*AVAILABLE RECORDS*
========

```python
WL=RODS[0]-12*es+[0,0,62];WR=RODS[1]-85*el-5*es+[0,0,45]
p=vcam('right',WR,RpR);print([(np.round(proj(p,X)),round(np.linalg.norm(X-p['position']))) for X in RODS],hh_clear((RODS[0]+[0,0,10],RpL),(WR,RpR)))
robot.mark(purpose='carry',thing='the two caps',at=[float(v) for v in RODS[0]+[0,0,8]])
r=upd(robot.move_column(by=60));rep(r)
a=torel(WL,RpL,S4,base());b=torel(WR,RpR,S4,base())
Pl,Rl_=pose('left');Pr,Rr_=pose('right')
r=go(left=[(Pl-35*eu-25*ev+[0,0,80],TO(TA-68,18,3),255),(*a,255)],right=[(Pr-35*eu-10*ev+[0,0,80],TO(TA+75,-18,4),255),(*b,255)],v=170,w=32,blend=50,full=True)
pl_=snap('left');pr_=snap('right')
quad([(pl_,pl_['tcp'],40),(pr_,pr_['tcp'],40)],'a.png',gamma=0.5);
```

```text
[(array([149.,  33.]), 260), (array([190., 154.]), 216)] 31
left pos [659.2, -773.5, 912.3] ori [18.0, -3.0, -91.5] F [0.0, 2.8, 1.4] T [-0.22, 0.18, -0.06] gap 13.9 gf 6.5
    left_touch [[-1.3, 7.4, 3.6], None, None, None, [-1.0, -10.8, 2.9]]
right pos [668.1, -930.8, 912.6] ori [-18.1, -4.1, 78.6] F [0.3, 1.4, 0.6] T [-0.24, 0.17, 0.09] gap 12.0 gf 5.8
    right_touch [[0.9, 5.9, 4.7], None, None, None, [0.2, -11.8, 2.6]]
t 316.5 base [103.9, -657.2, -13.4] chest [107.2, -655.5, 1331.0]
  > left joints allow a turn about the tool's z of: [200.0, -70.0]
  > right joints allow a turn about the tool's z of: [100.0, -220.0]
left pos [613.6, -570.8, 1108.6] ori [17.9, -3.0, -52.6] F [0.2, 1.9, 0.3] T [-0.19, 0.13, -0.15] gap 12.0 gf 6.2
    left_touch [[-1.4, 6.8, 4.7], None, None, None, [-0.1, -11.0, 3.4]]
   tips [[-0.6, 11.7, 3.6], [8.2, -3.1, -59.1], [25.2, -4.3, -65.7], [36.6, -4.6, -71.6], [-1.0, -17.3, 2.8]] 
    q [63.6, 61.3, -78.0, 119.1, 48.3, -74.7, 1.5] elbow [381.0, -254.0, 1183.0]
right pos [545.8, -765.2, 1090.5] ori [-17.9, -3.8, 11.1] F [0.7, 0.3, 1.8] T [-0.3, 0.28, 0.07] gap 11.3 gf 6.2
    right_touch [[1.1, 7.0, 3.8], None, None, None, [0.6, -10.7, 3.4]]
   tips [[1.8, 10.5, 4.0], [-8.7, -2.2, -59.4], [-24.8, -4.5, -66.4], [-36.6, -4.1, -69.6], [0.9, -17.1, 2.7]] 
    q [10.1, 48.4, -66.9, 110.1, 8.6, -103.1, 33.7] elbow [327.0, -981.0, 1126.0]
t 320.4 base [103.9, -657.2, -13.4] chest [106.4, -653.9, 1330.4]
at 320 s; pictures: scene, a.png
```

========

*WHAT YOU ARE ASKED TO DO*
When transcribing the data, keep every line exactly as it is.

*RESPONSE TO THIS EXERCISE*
```python
WL=RODS[0]-12*es+[0,0,62];WR=RODS[1]-85*el-5*es+[0,0,45]
p=vcam('right',WR,RpR);print([(np.round(proj(p,X)),round(np.linalg.norm(X-p['position']))) for X in RODS],hh_clear((RODS[0]+[0,0,10],RpL),(WR,RpR)))
robot.mark(purpose='carry',thing='the two caps',at=[float(v) for v in RODS[0]+[0,0,8]])
r=upd(robot.move_column(by=60));rep(r)
a=torel(WL,RpL,S4,base());b=torel(WR,RpR,S4,base())
Pl,Rl_=pose('left');Pr,Rr_=pose('right')
r=go(left=[(Pl-35*eu-25*ev+[0,0,80],TO(TA-68,18,3),255),(*a,255)],right=[(Pr-35*eu-10*ev+[0,0,80],TO(TA+75,-18,4),255),(*b,255)],v=170,w=32,blend=50,full=True)
pl_=snap('left');pr_=snap('right')
quad([(pl_,pl_['tcp'],40),(pr_,pr_['tcp'],40)],'a.png',gamma=0.5);
```

```text
[(array([149.,  33.]), 260), (array([190., 154.]), 216)] 31
left pos [659.2, -773.5, 912.3] ori [18.0, -3.0, -91.5] F [0.0, 2.8, 1.4] T [-0.22, 0.18, -0.06] gap 13.9 gf 6.5
    left_touch [[-1.3, 7.4, 3.6], None, None, None, [-1.0, -10.8, 2.9]]
right pos [668.1, -930.8, 912.6] ori [-18.1, -4.1, 78.6] F [0.3, 1.4, 0.6] T [-0.24, 0.17, 0.09] gap 12.0 gf 5.8
    right_touch [[0.9, 5.9, 4.7], None, None, None, [0.2, -11.8, 2.6]]
t 316.5 base [103.9, -657.2, -13.4] chest [107.2, -655.5, 1331.0]
  > left joints allow a turn about the tool's z of: [200.0, -70.0]
  > right joints allow a turn about the tool's z of: [100.0, -220.0]
left pos [613.6, -570.8, 1108.6] ori [17.9, -3.0, -52.6] F [0.2, 1.9, 0.3] T [-0.19, 0.13, -0.15] gap 12.0 gf 6.2
    left_touch [[-1.4, 6.8, 4.7], None, None, None, [-0.1, -11.0, 3.4]]
   tips [[-0.6, 11.7, 3.6], [8.2, -3.1, -59.1], [25.2, -4.3, -65.7], [36.6, -4.6, -71.6], [-1.0, -17.3, 2.8]] 
    q [63.6, 61.3, -78.0, 119.1, 48.3, -74.7, 1.5] elbow [381.0, -254.0, 1183.0]
right pos [545.8, -765.2, 1090.5] ori [-17.9, -3.8, 11.1] F [0.7, 0.3, 1.8] T [-0.3, 0.28, 0.07] gap 11.3 gf 6.2
    right_touch [[1.1, 7.0, 3.8], None, None, None, [0.6, -10.7, 3.4]]
   tips [[1.8, 10.5, 4.0], [-8.7, -2.2, -59.4], [-24.8, -4.5, -66.4], [-36.6, -4.1, -69.6], [0.9, -17.1, 2.7]] 
    q [10.1, 48.4, -66.9, 110.1, 8.6, -103.1, 33.7] elbow [327.0, -981.0, 1126.0]
t 320.4 base [103.9, -657.2, -13.4] chest [106.4, -653.9, 1330.4]
at 320 s; pictures: scene, a.png
```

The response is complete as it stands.